AL PARADISO DELLE SIGNORE

Zola cominciò a scrivere Al paradiso delle signore (Au bonheur des dames) il 28 maggio 1882 e lo terminò il 25 gennaio 1883. Per documentarsi, come sempre faceva prima di accingersi alla stesura di una nuova opera, aveva visitato a lungo i grandi magazzini La Place de Clichy, il Bon Marché, il Louvre intervistando direttori, commessi, responsabili delle cucine, contabili, addetti agli uffici amministrativi. Fotografando, prendendo ogni genere di appunti. Le Galeries Printemps funzionavano già dal 1870. Il primo nucleo di quelle che oggi sono le Galeries Lafayette è invece del 1893.

Mi è sempre impossibile entrare alle Printemps o alle Lafayette senza pensare alle descrizioni che Zola fa del grande magazzino Al paradiso delle signore creato da Octave Mouret, il protagonista del suo romanzo.

"A forma di navata, la grande galleria somigliava all’interno della tettoia di una stazione, contornata dalla rampe dei due piani, intramezzata da scale sussidiarie, traversata da ponti volanti,. Scale di ferro a doppio giro, di curvatura ardita, con un gran numero di ripiani; ponti di ferro, sospesi nel vuoto, slanciati dritti  verso l’alto,. E tutto quel ferro, sotto il bianco risplendere dei vetri, componeva un’architettura leggera, un trina complicata, attraverso cui passva la luce del giorno. Era come un palazzo sognato e poi tradotto nella realtà la più moderna; una babele sorgente da piano a piano, allargantesi nelle sale, aperta in "fughe" verso altri ballatoi e verso altre stanze, all’infinito.

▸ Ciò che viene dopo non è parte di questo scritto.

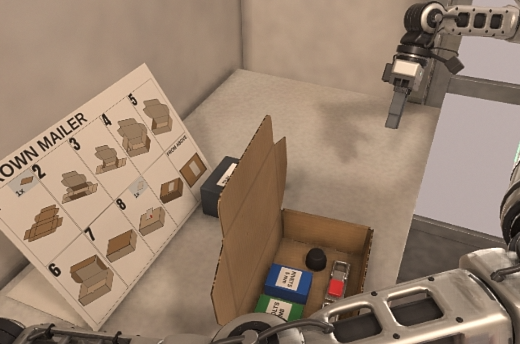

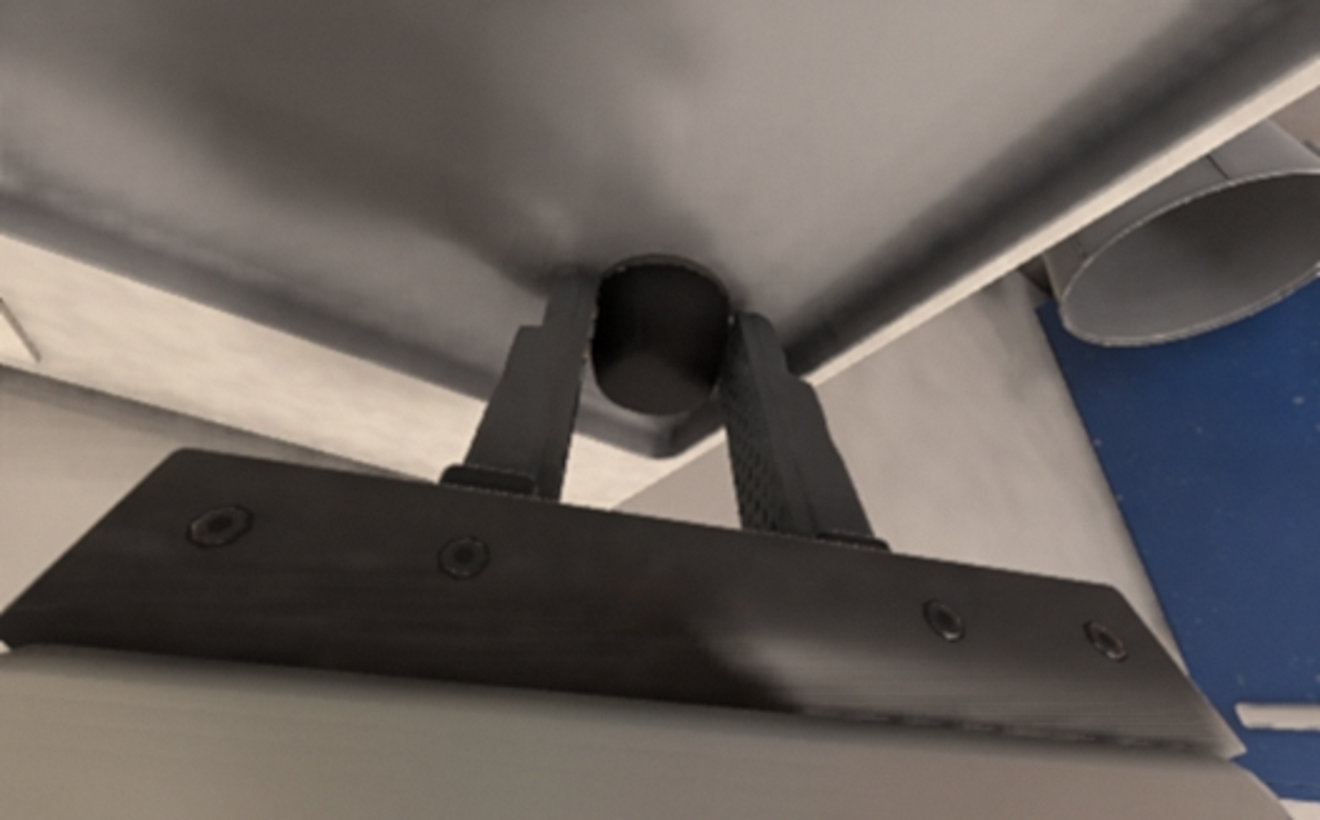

Del resto, il ferro signoreggiava dappertutto […] nel basso, per non nuocere alla vista delle mercanzie, gli ornamenti erano sobri, a tratti uniti, e di tono grigio. Poi, di mano in mano che la costuzione metallica saliva, i capitelli delle colonne si facevano più ricchi, le ribaditure formavano rosoni, le modanature e gli aggetti s’empivano di figure scolpite. Al termine, lassù, splendevano le verniciature verdi e rosse, frammezzo all’oro sparso senza economia, a strisce, a chiazze, fino alle invetriate, anch’esse, riquadro per riquadro, con motivi aurei […] mosaici e ceramiche facevano parte degli ornati, rinvispendo i fregi e mettendo note di freschezza all’insieme severo."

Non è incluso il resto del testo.